Worms Get A Little More Respect

A museum in Moscow, for one thing

They're squiggly. They're crawly. But while earthworms may seem unimportant and slimy, without them the world would be a much emptier place. Earthworms, billions of them, make the planet's soil fertile enough for plants to grow.

Some Russians believe that if more people knew how interesting and useful worms are, they would treat them better. So in June, the Russians opened a small museum about earthworms here in Moscow.

"Worms are a lot like us," says Yulia Sayapina, a scientist and worm fan who organized the museum. "They're capable of emotions, of suffering and happiness."

Well, maybe. But the museum certainly shows that worms are more complex and mysterious than anyone might think. For starters, there's not just one animal called the earthworm. No one knows exactly how many kinds of earthworms there are, but scientists think there may be about 8,000 species around the world. They range from one millimeter (1/25 in.) long to foot-long night crawlers to the 3-meter-long (12 ft.) giant earthworm of Australia.

Dating back to the dinosaurs

Earthworms, in all their different forms, have been around for about 120 million years. Worms are invertebrates (in-VER-tuh-brits), which means they don't have backbones. They crawl by pushing themselves forward with their tails.

Their daily lives help ours. Basically, earthworms eat anything that rots. That includes vegetables, leaves, grass, and animal dung. They also eat soil. When they digest, earthworms secrete liquids that break down their food. The liquid mixes with minerals from the soil they've eaten. Then everything passes out of the worms' bodies as small balls of soil. Those balls have lots of nutrients that help plants grow. Worm tunnels also help air and water reach plant roots.

But it's not as if earthworms eat whatever is in front of them. They don't have eyes, but they do have advanced senses of touch and smell. Using those senses, they can tell what's edible and what isn't.

That's also how worms build the system of tunnels where they live.

Building a home by eating

They make them by eating the soil they want to go through. The tunnels don't cave in, because the little balls of soil the worms pass are covered with a slime that acts like glue. That keeps the walls of the hole together.

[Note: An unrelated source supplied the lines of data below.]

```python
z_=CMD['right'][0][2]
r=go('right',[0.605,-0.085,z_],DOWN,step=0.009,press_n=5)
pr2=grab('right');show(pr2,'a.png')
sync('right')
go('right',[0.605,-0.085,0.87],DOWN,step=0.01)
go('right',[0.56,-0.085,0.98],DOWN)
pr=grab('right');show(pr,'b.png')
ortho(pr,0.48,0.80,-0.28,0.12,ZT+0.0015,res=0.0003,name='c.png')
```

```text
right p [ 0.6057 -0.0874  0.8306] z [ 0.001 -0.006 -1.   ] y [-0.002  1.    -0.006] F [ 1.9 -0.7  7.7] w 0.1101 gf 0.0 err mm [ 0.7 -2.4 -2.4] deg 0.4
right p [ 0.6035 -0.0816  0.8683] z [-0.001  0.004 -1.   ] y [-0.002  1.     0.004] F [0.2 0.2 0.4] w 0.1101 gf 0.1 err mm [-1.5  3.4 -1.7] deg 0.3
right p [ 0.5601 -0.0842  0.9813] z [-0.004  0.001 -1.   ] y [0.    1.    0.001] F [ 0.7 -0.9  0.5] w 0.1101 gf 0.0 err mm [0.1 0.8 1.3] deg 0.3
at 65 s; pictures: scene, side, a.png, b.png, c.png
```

When a night crawler comes out of its hole, it holds onto the inside of the burrow with its tail. Then it searches for food and for a roof for its hole. The roof might be pine needles, leaves, nutshells, berries, even garbage. The worm can move something that weighs 15 to 20 times more than it does. It drags what it has chosen as the roof to the mouth of its hole and pulls it in. The openings of worms' holes look like little dried bouquets of leaves. It also pulls leaves into its hole for dinner. Later, it returns the hard-to-digest leaf stems to the surface.

The worms go to all this trouble to build a roof because light is their enemy. Earthworms need moisture to live, and light destroys a layer of slime on their bodies that keeps them wet.

To protect themselves in really dry weather, earthworms dig deeper into a wetter layer of soil. Or they curl up in a ball in their tunnels and go to sleep. In winter, they sleep for months until springtime, the way bears and other animals do.

Earthworms may come out of their holes during a bad rainstorm, especially if it's at night, because their holes get flooded. (In Russia, earthworms are called "rain worms.")

Delicious, too, for some

Worms are an important source of food for many animals. Birds, moles, toads, hedgehogs, and many others find worms delicious. And, yes, in parts of India, Australia, and South America, people cook and eat worms.

Worms help humans, but humans don't always return the favor. Until the mid-1800s, people thought that worms were plant-eating pests. And today, many of the fertilizers used by farmers are bad for worms.

Yulia Sayapina wishes people would follow an old Russian tradition. It might help worms. "In the villages of old Russia," she says, "there were fall days when you couldn't go into the forest, because you'd disturb the animals getting ready to go to sleep in winter." That included frogs, snakes, insects - and worms.

LUNCHING AND BEING LUNCH:

A robin tries to pull a worm from its hole. The earthworm expands to grip the sides of its burrow with tiny bristles. Another worm is starting to drag a meal of leaves down its hole. Common night crawlers can grow to be a foot long, burrow up to six feet deep, and live for five to 10 years. They were brought from Europe. Pioneers who settled north of Long Island, N.Y., found a land that had been scraped clean of worms by glaciers.

LAYING EGGS:

A worm deposits its eggs in a ringlike cuff that forms near its head. The worm wriggles through the cocoon, which closes around the eggs afterward. Weeks later, tiny worms emerge.

SUMMER BREAK: Worms are most active in the spring and fall. When it's too hot or too cold, they take long sleeps in mucus sacks. The sacks keep them from drying out.